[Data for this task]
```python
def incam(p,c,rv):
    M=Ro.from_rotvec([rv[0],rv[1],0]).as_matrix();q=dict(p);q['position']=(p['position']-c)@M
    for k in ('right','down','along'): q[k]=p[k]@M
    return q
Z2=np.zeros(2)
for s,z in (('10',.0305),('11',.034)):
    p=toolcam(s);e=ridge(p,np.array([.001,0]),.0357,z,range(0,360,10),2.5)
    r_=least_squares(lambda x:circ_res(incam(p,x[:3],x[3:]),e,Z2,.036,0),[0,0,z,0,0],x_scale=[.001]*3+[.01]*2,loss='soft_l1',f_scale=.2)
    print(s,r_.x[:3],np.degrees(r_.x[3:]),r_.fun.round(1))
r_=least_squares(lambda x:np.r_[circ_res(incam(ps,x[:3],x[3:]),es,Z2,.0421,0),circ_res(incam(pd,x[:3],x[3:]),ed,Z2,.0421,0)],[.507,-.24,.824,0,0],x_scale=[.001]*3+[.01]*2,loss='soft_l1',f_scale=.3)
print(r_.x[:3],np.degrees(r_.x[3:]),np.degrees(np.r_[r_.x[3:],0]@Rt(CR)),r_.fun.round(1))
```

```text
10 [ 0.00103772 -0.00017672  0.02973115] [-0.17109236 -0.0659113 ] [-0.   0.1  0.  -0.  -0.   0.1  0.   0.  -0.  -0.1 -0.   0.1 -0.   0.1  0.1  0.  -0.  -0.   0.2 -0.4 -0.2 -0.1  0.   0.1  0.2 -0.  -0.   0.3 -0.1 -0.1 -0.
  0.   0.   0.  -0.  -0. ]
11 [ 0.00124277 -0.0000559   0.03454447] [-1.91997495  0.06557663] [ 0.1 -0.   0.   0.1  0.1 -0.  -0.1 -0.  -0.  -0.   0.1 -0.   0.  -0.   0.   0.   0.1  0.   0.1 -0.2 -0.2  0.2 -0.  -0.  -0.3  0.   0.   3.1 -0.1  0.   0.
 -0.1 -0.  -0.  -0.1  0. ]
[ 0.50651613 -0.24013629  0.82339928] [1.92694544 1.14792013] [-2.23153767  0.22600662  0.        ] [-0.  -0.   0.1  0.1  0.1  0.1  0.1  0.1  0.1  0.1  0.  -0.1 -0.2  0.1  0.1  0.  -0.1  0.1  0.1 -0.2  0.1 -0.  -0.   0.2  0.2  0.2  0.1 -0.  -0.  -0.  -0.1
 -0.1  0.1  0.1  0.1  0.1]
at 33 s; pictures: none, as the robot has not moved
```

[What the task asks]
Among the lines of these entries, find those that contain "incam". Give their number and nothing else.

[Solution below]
3